You can have more than one unicycle without them getting jealous

you can ride your mates unicycle in front of them

you dont have to wine and dine a unicycle before you can mount it

If you decide to replace your uni with a newer one, the old one won’t stalk you, or slap you with a lawsuit for everything you’ve got!

Which reminds me…Get a UNI Sir Paul! :smiley:

My unicycle never, ever meets me at the door after work with the question, “What’s for dinner?”

My unicycle never, ever sulks when I spend the day (or even the week!) riding my horse instead.

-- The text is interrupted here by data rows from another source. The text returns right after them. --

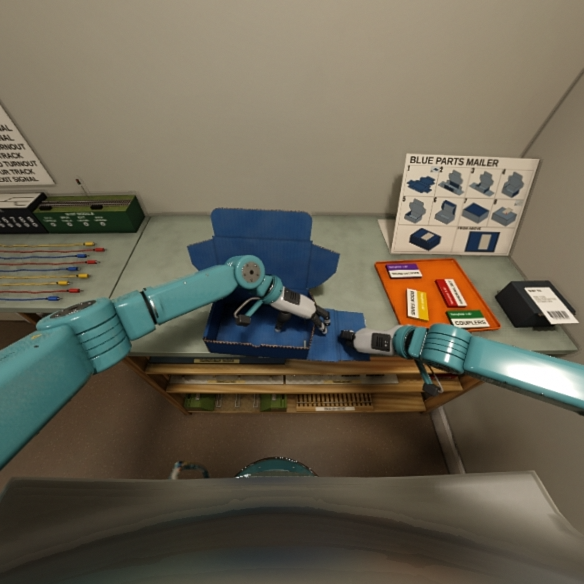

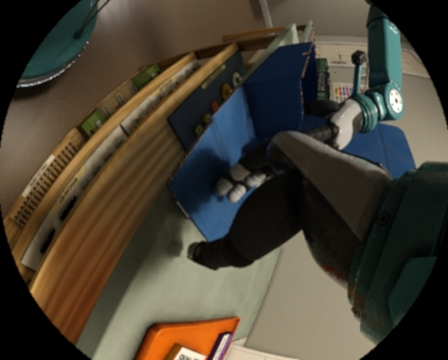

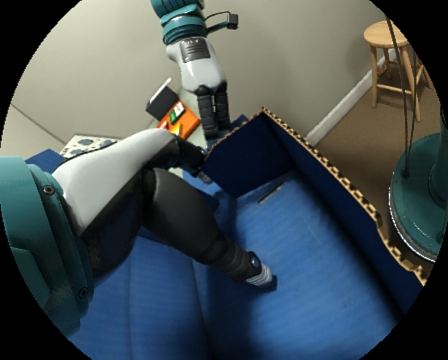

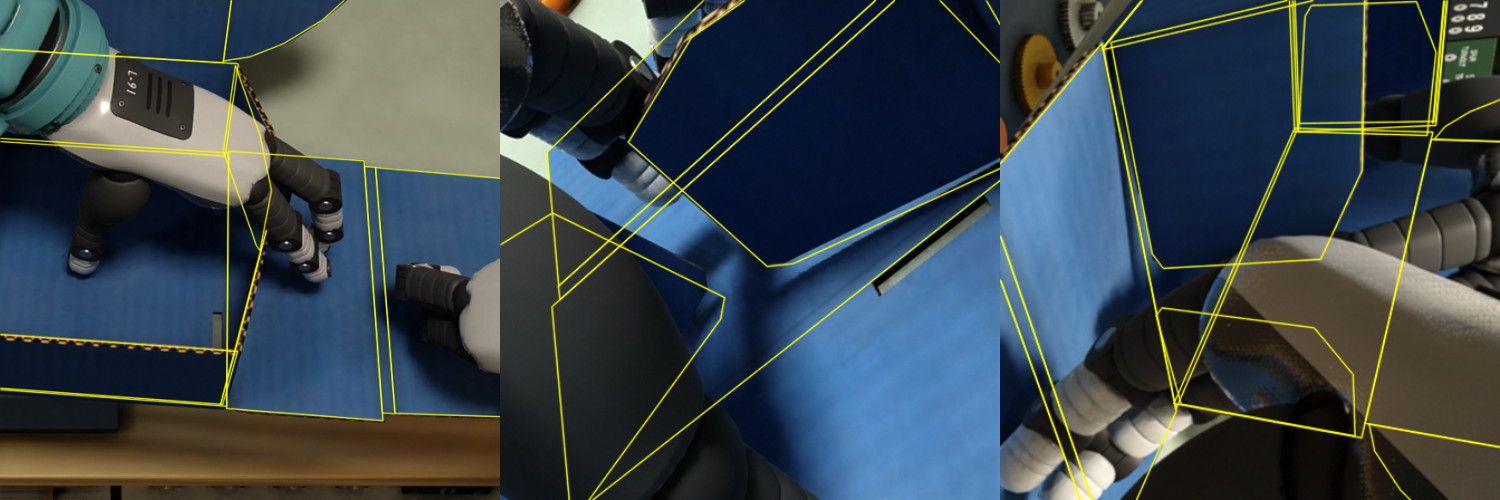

My unicycle never, ever second guesses where we’re going or why; and never insists that we go where it wants to go instead.

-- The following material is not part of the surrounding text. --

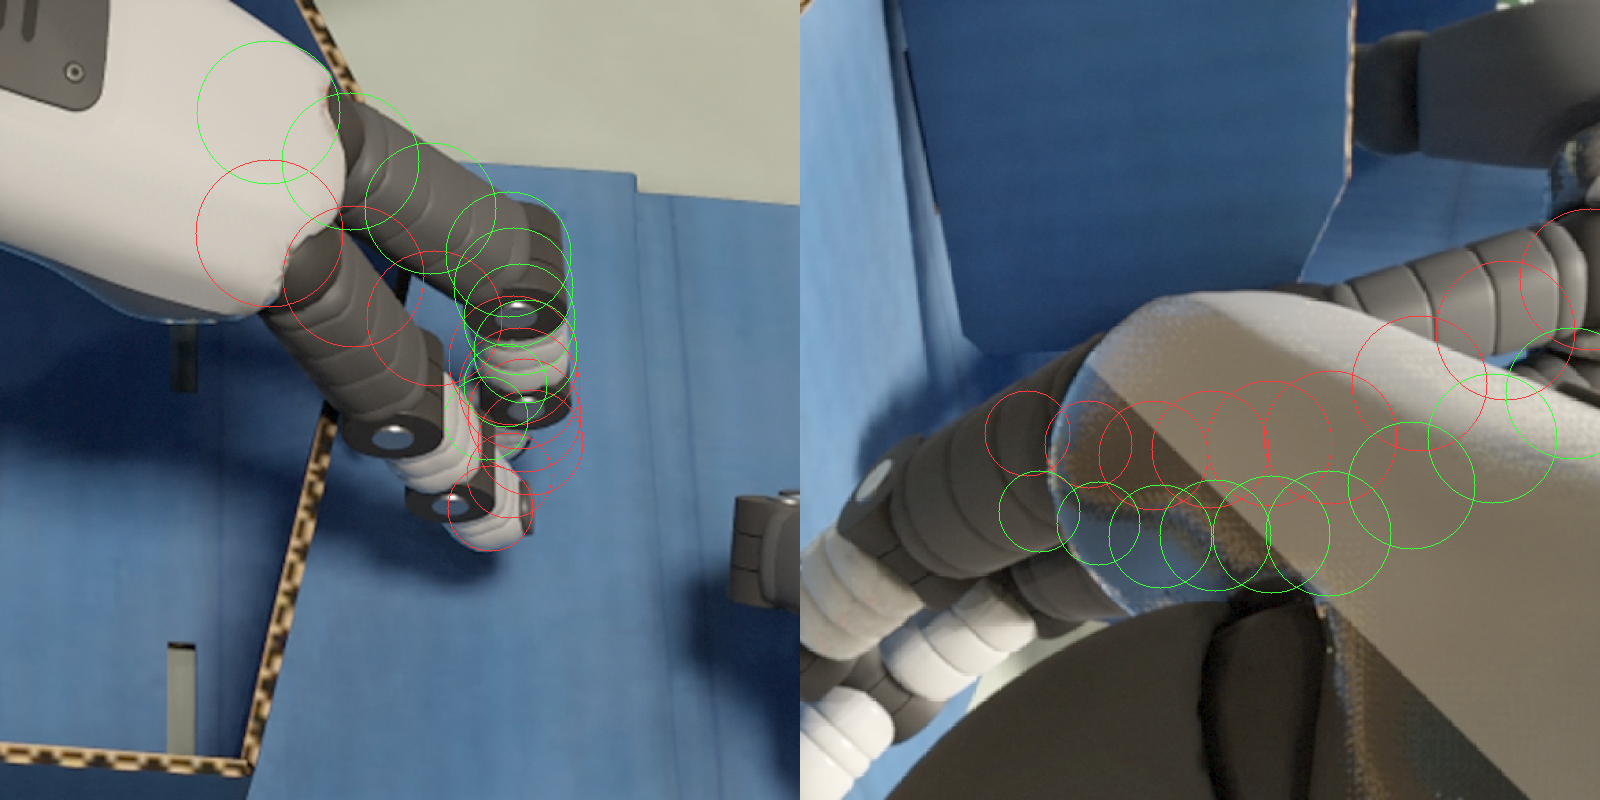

My unicycle never, ever complains that I spent the day outside riding instead of cleaning the house or doing the laundry.

My unicycle never seems to think I should be entertaining it, but it’s always entertaining to me.

My unicycle never, ever turns on the TV; and it doesn’t have a page on Facebook.

My unicycle never has a judgmental word about anyone or anything; it has no gender issues, it doesn’t play silly passive aggressive games; well, really it’s just pretty darned undemanding and always ready for a good time…

Sounds like some of you have relationship issues. Something to work on.

Sometimes, in moments of tenderness, I attempt to hug my unicycle. It just stands there, cold, limp, and unresponsive. Why won’t it talk to me? Why won’t it look me in the eyes?

If you dont think your relationship has issues then for sure you have something to work on!!!